彼らは7日の命だと誰かが言った。調べてみると、1ヵ月生きる者もいるのだという。7日間の方がドラマティックだし、儚く美しい響きがある。でも、それは成虫の話。彼らは不完全変態なんだ。そう、不完全に変態ということ。鮮やかで不謹慎なミスリードを僕は「ユーモア」と呼ぶ。

「変態」とはメタモルフォーゼのこと。卵から孵化して、幼虫から蛹になり、羽化して成虫する一連の流れ。これらの形式的な段階を経てオトナになることを完全変態と呼ぶ。蜂や蝶は完全に変態だ。

蝉は、「蛹」を飛ばして成虫になる。それを「不完全」と形容するのだけど、飛び級という意味ではこちらの方が優秀な気もする。結局は人間が遊戯的に名前を与えたに過ぎないのだけどね。

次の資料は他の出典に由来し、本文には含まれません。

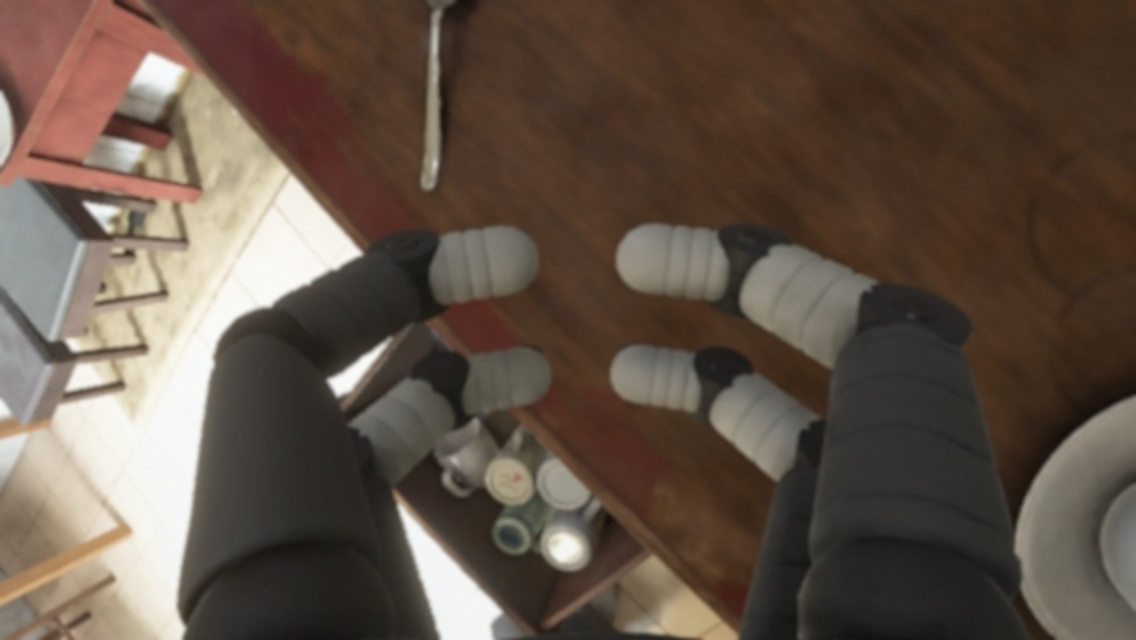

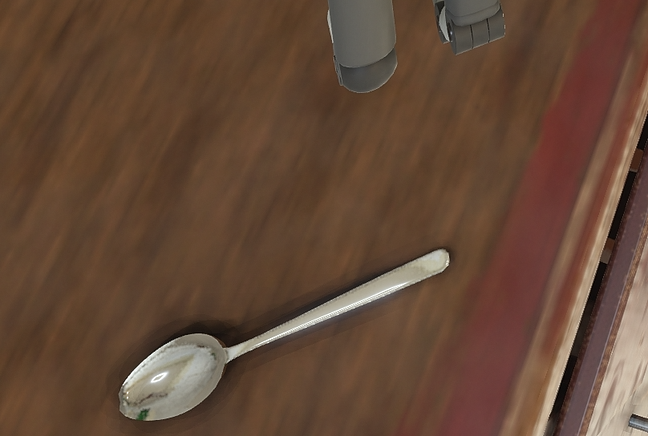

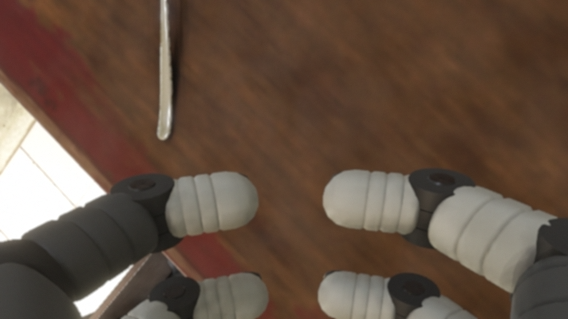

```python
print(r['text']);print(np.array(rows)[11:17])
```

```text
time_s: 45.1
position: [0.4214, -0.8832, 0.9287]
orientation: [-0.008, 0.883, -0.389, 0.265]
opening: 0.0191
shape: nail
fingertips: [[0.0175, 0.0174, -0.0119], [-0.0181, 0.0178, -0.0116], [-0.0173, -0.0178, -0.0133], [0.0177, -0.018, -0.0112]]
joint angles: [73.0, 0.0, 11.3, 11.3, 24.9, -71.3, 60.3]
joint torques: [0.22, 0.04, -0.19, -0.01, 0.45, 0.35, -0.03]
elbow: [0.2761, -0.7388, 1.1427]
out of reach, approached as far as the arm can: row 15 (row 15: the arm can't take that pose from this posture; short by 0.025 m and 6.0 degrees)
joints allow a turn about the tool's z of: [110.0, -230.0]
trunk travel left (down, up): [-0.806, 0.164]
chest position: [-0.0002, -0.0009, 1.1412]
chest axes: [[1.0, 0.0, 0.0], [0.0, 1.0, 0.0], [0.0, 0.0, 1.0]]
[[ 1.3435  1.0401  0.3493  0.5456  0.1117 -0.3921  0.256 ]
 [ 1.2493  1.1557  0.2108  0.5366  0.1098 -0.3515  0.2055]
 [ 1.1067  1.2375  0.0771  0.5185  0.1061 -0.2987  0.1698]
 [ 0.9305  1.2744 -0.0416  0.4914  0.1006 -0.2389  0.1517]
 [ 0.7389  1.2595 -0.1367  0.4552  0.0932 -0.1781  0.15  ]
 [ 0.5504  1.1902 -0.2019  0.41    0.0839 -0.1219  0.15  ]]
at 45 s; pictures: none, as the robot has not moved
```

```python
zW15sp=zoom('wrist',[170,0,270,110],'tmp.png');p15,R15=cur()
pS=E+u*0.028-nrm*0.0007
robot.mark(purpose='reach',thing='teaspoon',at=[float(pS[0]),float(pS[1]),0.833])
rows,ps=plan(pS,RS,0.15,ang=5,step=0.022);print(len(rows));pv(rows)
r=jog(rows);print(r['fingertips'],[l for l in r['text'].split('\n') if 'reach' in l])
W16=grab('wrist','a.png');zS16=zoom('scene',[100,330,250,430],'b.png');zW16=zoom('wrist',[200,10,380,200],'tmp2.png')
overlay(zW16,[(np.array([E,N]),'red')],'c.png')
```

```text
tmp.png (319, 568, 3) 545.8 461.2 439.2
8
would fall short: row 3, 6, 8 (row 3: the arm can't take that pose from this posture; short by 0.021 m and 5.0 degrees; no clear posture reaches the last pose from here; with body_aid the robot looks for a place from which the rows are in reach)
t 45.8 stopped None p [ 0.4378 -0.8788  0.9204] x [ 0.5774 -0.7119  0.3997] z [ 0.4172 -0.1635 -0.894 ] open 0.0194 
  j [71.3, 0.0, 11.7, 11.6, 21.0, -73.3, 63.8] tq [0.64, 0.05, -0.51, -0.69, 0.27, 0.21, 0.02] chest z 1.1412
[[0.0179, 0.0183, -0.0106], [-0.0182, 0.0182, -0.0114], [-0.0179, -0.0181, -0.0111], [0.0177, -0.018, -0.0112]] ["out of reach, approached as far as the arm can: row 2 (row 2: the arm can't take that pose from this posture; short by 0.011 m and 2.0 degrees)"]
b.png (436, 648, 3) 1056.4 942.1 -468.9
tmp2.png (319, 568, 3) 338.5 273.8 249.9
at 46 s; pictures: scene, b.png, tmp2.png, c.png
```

ともかくとして、彼らはおよそ一年、木肌のポケットで過ごす(中には冬を迎える前に孵化する者もいる)。梅雨の到来と共に孵化して、地面に落ちる。彼らは土の中に潜り、そこで5~7年過ごす。暗闇での生活を送るため、目は退化しているが、脱皮を繰り返すうちに複眼が宿る。複眼によって出会う眼福の数々。

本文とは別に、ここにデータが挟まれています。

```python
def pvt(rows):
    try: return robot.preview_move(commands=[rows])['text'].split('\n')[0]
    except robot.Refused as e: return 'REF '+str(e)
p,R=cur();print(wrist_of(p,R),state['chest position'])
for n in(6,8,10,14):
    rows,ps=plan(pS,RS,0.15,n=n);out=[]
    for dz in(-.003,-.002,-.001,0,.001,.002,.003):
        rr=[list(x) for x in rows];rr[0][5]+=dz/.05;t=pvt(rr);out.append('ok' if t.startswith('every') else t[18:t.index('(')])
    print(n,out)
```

日没後、彼らは土から生還し、木肌をよじ登って、羽化を迎える。月の灯りに濡れて、エメラルドグリーンの光を放つ羽は「大空への希望」が宿る。陽が昇ると燦然と輝く羽を開き、空へと還る。それはまるでドンペリニヨンの中に閉じ込めた星屑のように。気泡が祝祭的に空へ還ることと似ている。

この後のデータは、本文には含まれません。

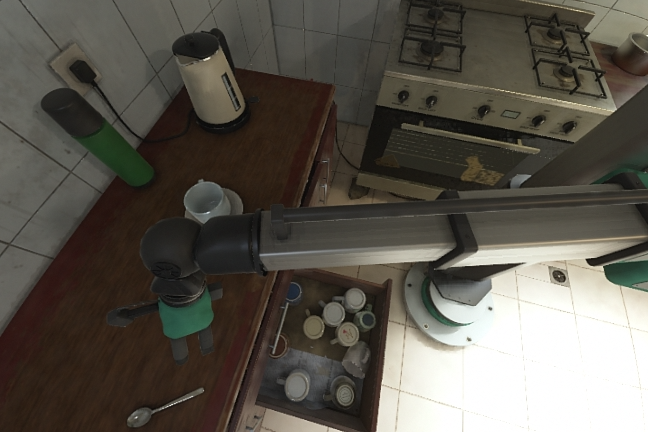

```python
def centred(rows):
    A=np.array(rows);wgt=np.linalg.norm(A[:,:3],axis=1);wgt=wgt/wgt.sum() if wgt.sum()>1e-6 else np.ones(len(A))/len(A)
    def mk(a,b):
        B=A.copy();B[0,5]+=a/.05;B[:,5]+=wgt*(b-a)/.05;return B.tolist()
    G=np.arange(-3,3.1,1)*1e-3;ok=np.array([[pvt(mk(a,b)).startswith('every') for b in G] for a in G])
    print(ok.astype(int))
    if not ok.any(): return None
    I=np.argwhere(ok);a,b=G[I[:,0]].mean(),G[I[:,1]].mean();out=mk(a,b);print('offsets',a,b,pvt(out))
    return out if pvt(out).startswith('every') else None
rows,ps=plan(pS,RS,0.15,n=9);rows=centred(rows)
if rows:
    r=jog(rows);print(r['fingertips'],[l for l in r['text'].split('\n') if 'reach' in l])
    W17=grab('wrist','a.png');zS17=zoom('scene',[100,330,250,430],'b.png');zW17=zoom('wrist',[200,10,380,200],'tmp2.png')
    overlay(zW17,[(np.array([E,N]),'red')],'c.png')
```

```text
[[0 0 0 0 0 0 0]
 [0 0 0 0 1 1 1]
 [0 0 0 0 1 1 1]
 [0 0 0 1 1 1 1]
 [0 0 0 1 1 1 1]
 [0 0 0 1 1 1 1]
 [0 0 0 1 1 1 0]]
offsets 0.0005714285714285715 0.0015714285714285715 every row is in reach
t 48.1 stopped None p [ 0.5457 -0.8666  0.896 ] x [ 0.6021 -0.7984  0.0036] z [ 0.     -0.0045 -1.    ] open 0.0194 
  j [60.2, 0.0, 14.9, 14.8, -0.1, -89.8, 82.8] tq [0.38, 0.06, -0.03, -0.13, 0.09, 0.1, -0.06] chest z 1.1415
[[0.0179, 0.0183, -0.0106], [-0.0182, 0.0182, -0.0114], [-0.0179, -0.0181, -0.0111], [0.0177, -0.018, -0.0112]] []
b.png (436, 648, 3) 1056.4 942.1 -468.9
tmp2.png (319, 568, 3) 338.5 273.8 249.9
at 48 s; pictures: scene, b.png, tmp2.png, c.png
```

考えてみると、蝉の一生は7日でも何でもない。この世に産み落とされてから指折り数えてみると、10年近く生きている。そのほとんどを土の中で過ごすわけだ。

例えば、昨夜見た産卵。彼らがオトナになった姿と会えるのはいつになるだろう。その時までnoteはあるのだろうか。あるいは、「僕」はこの世に存在しているのだろうか。人生の儚さ、あやうさ、尊さを月の灯りを浴びながら感じ入る余韻の長い時間を過ごした。

正六面体の完全美。まどろみの中で記憶の扉を開く。その夢と現の狭間にミューズは降り立つ。「蜜月」とはよく言ったもので、神秘的な瞬間というのは、月の灯りがよく似合う。女王蜂に捧ぐ、花の蜜を集めて。あるいは、産み落とされる卵の部屋として。

ファム・ファタールにインスピレーションを授かり、黄昏に飛び立つフクロウへの敬愛を込めて。胎の中にハニカムを孕ませる構造を描く。